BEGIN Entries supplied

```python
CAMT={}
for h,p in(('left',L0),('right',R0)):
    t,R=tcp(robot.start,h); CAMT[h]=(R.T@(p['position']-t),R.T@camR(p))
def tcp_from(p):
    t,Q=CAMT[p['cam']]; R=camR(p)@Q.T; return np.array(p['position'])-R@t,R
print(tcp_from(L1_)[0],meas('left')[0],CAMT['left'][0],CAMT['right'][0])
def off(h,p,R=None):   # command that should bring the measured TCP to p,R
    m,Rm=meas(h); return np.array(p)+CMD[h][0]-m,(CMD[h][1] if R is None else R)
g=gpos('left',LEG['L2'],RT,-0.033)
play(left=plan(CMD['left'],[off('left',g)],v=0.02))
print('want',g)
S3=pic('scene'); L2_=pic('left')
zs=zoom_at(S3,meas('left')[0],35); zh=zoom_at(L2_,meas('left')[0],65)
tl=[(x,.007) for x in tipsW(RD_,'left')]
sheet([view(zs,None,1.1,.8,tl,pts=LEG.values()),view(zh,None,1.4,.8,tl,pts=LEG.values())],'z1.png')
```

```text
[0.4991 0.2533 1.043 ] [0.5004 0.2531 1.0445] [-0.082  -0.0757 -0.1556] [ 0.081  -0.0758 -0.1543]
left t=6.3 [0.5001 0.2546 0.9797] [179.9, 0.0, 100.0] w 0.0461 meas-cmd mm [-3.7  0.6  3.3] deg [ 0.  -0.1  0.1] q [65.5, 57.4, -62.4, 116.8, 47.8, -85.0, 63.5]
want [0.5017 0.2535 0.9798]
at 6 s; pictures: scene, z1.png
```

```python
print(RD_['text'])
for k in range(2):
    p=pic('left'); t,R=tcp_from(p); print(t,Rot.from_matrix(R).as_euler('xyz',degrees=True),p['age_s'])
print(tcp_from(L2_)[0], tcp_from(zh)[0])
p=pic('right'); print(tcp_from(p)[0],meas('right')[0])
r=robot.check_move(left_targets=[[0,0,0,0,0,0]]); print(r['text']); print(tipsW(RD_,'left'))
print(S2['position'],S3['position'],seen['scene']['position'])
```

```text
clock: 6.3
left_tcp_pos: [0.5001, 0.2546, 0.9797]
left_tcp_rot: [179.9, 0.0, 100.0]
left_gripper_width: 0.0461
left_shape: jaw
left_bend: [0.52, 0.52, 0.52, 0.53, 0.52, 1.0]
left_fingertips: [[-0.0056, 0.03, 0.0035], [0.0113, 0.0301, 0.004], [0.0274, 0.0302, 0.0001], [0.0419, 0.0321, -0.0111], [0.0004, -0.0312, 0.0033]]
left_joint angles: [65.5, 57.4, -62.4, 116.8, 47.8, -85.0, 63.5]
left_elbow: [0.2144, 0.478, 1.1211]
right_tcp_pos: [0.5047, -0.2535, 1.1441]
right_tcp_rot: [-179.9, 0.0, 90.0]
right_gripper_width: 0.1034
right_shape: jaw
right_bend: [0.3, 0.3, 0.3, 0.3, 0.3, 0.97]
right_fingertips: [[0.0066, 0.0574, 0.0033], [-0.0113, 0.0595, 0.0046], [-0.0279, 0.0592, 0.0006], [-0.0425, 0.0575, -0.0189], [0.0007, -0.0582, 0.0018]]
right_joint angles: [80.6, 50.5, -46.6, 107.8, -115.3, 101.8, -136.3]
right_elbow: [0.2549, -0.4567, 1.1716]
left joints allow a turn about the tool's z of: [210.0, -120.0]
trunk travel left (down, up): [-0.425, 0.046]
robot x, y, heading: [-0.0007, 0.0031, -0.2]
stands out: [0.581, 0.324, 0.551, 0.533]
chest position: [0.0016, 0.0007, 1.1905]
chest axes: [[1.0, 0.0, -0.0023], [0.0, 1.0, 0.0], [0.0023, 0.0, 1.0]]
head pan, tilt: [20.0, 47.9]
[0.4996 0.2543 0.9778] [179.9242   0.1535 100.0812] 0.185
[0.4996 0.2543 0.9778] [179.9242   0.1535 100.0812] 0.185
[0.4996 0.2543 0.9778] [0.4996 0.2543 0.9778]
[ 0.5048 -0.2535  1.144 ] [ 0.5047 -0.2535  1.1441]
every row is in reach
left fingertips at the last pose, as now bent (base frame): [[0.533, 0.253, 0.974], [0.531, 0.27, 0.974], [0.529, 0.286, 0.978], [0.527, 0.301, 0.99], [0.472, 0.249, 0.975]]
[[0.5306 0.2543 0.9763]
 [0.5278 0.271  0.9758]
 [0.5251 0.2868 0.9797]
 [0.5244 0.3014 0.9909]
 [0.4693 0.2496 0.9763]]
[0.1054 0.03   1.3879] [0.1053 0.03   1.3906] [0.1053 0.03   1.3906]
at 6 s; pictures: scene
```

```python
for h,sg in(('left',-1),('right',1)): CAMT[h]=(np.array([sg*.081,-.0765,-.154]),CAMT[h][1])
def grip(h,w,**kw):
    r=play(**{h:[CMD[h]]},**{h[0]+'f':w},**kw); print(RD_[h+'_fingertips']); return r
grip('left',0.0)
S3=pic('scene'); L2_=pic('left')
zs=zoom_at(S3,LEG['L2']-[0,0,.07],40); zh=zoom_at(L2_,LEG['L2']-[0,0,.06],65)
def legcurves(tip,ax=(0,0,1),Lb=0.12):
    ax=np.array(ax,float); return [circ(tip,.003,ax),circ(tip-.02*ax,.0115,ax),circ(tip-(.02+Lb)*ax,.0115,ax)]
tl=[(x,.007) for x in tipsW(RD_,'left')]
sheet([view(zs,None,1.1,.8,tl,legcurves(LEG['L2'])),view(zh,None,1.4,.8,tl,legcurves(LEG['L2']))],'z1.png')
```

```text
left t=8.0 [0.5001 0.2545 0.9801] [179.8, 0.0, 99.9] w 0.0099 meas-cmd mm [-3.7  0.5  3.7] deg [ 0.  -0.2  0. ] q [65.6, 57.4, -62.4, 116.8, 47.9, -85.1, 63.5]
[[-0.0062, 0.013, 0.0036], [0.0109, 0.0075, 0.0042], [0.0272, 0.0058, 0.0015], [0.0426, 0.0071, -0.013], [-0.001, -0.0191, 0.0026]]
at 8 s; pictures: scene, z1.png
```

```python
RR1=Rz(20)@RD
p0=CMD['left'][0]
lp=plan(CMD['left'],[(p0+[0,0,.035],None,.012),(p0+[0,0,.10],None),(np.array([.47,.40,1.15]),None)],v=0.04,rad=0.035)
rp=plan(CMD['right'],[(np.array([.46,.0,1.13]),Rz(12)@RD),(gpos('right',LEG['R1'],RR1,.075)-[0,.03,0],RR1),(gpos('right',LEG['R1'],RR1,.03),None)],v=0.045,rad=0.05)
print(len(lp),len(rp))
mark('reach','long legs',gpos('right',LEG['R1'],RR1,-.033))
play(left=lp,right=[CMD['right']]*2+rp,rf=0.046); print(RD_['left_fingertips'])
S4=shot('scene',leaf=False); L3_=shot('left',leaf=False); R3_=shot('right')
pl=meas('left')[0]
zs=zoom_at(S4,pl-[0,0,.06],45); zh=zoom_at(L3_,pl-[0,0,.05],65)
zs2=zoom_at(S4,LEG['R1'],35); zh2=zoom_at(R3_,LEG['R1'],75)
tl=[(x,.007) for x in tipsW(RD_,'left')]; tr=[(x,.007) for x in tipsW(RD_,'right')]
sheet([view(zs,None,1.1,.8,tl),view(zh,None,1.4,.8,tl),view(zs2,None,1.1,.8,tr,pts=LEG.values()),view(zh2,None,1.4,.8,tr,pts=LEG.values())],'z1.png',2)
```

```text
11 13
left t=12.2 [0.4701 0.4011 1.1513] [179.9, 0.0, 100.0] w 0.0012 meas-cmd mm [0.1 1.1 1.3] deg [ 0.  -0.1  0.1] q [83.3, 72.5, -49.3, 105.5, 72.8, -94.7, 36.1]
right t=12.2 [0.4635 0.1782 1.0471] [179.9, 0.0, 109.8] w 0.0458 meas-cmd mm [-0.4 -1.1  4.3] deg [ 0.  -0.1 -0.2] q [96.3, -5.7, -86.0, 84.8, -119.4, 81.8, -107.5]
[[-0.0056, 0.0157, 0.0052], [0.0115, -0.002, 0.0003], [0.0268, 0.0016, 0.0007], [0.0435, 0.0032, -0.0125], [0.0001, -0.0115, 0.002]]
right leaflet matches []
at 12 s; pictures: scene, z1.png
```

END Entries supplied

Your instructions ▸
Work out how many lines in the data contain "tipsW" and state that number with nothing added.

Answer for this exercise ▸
4